Pas à pas en suivant la Caracole


Sans nier que ce fut sans doute le cas des années durant depuis la reprise après-guerre, la caracole n’est pas la bouffonnerie consistant à « enterrer » le plus ivre de la bande.
Ce rituel mérite qu’on s’y arrête et qu’on tente de retrouver la richesse de ses racines profondes. Sans posséder la capacité d’analyse d’un sociologue ni l’érudition d’un folkloriste, voici cependant quelques pistes de réflexion pour tenter de comprendre ce qui constitue une des caractéristiques de notre Marche.

D’abord, remontons dans le temps avant le début de la caracole elle-même. En début de soirée, à un certain moment délicat à déterminer et pouvant faire l’objet de controverses, les marcheurs se métamorphosent. Aujourd’hui, les tenues burlesques ont la cote, mais les plus anciens se souviendront qu’il y a 15 ou 20 ans, la transformation consistait surtout à « se mettre à l’envers » : retourner la casaque et porter le colback avec le plumet à l’arrière, passer la bavette du tablier de sapeur sous la casaque etc., pratiques à rapprocher de la marche que nous adoptons en remontant de l’église où, par moment nous progressons « arrière-arrière ».
Cette pratique n’est pas isolée : voyez la célèbre procession d’Echternach au Grand-Duché. S’agit-il de retarder l’inéluctable fin ?
Au Moyen-Age existait le « jour des fous ». Alors que le clergé était tout puissant, il acceptait ce jour-là que le curé rentre dans l’église, juché sur un âne et le dos opposé au choeur.

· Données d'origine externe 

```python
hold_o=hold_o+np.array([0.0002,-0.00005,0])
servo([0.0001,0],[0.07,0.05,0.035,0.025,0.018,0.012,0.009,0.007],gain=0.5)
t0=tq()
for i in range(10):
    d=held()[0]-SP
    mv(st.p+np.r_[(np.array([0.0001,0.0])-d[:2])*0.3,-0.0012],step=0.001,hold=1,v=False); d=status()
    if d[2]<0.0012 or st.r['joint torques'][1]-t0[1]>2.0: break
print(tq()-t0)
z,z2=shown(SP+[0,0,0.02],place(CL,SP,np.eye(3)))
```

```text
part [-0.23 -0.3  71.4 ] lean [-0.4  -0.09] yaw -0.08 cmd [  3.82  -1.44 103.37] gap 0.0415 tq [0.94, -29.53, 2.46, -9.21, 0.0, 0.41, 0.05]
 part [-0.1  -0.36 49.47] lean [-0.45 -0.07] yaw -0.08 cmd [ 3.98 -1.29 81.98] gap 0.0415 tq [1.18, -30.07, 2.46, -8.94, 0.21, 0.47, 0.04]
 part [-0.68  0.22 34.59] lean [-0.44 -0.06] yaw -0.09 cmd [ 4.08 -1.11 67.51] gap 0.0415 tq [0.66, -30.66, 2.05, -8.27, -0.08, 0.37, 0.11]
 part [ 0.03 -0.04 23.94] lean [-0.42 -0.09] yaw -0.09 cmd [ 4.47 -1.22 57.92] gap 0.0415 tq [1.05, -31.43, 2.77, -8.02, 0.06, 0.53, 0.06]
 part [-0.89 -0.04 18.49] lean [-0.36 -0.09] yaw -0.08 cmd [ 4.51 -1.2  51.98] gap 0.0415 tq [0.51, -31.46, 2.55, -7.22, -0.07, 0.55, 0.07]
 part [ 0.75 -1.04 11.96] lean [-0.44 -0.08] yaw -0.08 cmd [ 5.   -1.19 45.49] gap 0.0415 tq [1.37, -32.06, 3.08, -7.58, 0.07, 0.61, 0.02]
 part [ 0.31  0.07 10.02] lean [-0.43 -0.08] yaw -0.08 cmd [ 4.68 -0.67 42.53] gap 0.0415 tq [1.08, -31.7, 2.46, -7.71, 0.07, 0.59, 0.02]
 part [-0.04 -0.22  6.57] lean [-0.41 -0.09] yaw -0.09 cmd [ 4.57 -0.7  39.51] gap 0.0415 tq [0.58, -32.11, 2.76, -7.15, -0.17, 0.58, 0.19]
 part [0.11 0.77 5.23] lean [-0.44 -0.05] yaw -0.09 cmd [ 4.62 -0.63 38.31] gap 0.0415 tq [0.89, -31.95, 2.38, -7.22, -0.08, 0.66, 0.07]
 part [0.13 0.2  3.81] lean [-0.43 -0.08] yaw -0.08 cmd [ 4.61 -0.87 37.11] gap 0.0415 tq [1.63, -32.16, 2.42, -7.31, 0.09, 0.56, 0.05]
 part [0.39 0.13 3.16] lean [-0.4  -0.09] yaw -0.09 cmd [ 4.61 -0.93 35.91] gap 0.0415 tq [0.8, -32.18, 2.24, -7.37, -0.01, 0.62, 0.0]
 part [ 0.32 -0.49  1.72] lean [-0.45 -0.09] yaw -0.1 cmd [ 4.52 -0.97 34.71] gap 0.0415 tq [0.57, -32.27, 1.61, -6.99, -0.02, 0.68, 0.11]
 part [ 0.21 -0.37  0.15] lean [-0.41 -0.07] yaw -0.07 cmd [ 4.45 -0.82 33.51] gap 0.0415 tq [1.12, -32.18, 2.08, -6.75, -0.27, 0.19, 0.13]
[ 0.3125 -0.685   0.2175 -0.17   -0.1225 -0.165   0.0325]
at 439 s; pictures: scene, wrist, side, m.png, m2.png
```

Tourner en dérision, un bref moment, ce qu’on a fait avec tant de sérieux le reste du temps. Notre caracole n’a-t-elle pas ce rôle d’exutoire ? On y remarquera aussi le rôle extrêmement subtil qu’y jouent les membres du Corps d’Office : écarter celui qui n’est plus maître de son arme mais offrir une goulée à celui qui manquerait d’énergie ou d’enthousiasme, tout ceci sous l’œil des majors auxquels il revient de désigner la « victime ». Or, précisément, de victime il n’y en a plus. Depuis des années, on n’enterre que celui qui le veut bien et qui est assez lucide pour donner un accord valable et permettre ainsi à la tradition de se perpétuer.
Mais revenons-en aux prémisses de la caracole : la compagnie a remonté très lentement et péniblement la place. Les haltes se font tous les dix ou vingt pas, on s’accroupit, on fait marche « arrière-arrière » , on fait tout pour retarder la fin… les coups de feu partent de partout, nimbant la place d’un nuage bleu et zébrant un ciel qui commence à s’obscurcir.
Puis se forme cette caracole, cette file indienne qui se resserrera sur elle-même pour épouser le dessin d’une coquille d’escargot, au rythme toujours plus soutenu de la batterie.
Ici encore il y a un symbole à retrouver. Le tracé de la caracole peut être comparé au labyrinthe qu’on retrouve sur le pavement de certaines églises, particulièrement celles qui se situaient sur l’itinéraire de pèlerinages. Le pèlerin suivait le parcours jusqu’à parvenir au centre du labyrinthe d’où il pouvait s’élever vers sa spiritualité.

Dans notre caracole, notre labyrinthe à nous, on enserre la « victime » qui complaisamment va se laisser tomber, comme morte.
Cette fin figure celle de la Pentecôte et, lors du tour d’honneur avec la dépouille, il serait de bon ton de marquer son chagrin. Il semble qu’entre les deux guerres marcheurs et spectateurs faisaient mine de pleurer sur la fête défunte, ce moment de fraternité, d’égalité et de convivialité hors du commun.
La suite est l’apothéose : le cadavre est exposé sur un pavois, livré à quelques « manipulations funéraires » qui n’ont plus rien à voir avec des excès du passé et bientôt fifres et tambours se mettent en sourdine, le ton baisse de plus en plus jusqu’à devenir inaudible. La Pentecôte est bien morte.

Quelques "morts" parmis tant d'autres ! 

Et soudain le miracle se produit : le mort est relevé et ressuscité. Le tambour-major lui donne sa canne pour relancer la batterie et, ce faisant, entamer déjà la Pentecôte de l’année suivante.
Cette symbolique du mort ramené à la vie par ceux qui l’entourent, marquant ainsi une promesse d’avenir, remonte loin dans le temps. Elle est très proche des rites païens des feux de la Saint-Jean qui, au cœur de l’hiver, appellent déjà le printemps.
De même, « enterrer » un marcheur, loin de se moquer de lui, revient à le charger d’assurer la pérennité de notre tradition.

Nous sommes bien loin d’une grossière gaudriole.